GLOBAL MARKETS-Stocks slip as US rate worries sour sentiment

In This Article:

* Most Asia share markets lower, S&P futures extend retreat

* Investors price in more Fed tightening after minutes

* Treasury yields near cycle highs, Fed futures at contract lows

* Dollar holds most gains, except on safe-haven yen

By Wayne Cole

SYDNEY, Feb 22 (Reuters) - Most Asian share markets followed S&P 500 futures lower on Thursday as speculation of faster hikes in U.S interest rates soured risk appetite globally.

The dollar held onto most of its overnight gains courtesy of higher Treasury yields, though the sudden shift to safety spurred demand for the Japanese yen.
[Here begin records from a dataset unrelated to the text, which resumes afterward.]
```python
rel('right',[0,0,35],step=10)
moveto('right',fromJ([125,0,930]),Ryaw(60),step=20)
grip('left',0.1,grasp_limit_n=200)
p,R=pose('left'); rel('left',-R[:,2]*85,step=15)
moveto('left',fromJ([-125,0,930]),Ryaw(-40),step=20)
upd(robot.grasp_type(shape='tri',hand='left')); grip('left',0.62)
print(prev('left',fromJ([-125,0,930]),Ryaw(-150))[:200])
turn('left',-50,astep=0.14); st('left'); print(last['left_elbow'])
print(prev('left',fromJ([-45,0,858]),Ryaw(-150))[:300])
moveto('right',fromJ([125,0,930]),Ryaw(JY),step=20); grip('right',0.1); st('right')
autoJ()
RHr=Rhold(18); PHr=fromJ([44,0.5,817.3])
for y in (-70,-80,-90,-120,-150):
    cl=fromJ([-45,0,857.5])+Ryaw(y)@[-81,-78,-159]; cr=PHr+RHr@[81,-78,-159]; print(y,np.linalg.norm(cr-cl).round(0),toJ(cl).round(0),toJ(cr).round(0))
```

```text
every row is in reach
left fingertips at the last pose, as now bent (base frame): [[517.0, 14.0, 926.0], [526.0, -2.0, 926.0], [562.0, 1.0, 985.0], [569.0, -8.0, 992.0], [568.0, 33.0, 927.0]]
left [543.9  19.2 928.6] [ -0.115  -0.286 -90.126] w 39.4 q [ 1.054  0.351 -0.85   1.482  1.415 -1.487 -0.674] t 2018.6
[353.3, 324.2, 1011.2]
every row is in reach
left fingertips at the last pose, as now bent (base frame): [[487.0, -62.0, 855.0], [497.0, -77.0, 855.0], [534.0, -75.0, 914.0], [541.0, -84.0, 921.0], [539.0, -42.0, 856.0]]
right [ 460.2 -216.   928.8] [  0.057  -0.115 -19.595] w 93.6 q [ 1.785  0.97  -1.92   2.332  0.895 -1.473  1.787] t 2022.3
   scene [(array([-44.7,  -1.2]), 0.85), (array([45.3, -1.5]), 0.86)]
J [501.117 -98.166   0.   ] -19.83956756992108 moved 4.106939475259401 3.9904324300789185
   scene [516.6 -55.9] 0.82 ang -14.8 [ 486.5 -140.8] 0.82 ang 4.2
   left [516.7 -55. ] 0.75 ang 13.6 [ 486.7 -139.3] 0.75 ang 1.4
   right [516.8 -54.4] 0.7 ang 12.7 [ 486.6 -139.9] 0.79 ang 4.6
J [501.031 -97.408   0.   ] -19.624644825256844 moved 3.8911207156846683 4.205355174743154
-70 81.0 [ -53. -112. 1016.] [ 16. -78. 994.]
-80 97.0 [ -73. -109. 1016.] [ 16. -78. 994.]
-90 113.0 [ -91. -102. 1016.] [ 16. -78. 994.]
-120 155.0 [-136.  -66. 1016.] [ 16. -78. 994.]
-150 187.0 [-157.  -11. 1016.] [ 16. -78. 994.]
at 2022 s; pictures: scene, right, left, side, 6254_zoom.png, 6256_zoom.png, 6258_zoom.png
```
MSCI's broadest index of Asia-Pacific shares outside Japan eased 0.8 percent, while E-Mini futures for the S&P 500 lost 0.5 percent.

Japan's Nikkei shed 1.2 percent, with office equipment maker Ricoh down more than 5 percent on news it was conducting impairment tests.

Chinese markets were in a better mood, returning from their long holiday break with a gain of 1.9 percent for blue chips .

On Wall Street, the Dow had ended Wednesday down 0.67 percent, while the S&P 500 fell 0.55 percent and the Nasdaq 0.22 percent.

The retreat came after minutes of the Federal Reserve's last policy meeting showed the usual concerns that inflation might disappoint, but also an expectation of faster economic growth due to fiscal stimulus.

In particular, members agreed that "the strengthening in the near-term economic outlook increased the likelihood that a gradual upward trajectory of the federal funds rate would be appropriate."

That led investors to narrow the odds on faster hikes with a host of Fed fund futures hitting contract lows. Three rate rises are now almost fully priced in for this year, compared to two as recently as December.

"Participants saw a more favourable outlook as supporting gradual rate hikes," noted Barclays analyst Michael Gapen.

"Since then, more stimulus has arrived and there is some tentative, though not conclusive, evidence of stronger wage and inflation data," he added. "We continue to expect four rate hikes in 2018 and 2019."

That risk was not welcome in the Treasury market, where yields on 10-year notes touched their highest in four years, and those on two-year paper the highest in nine.

Yields on 10-year debt were last trading at 2.94 percent and creeping ever closer to 3 percent - a huge psychological milestone for bulls and bears alike.

For once, the lift in yields seemed to benefit the U.S. dollar which was up at 90.060 against a basket of currencies having rallied 0.3 percent overnight.

The euro slipped to $1.2274, from a $1.2359 top on Wednesday and looked in danger of testing its February trough at $1.2204.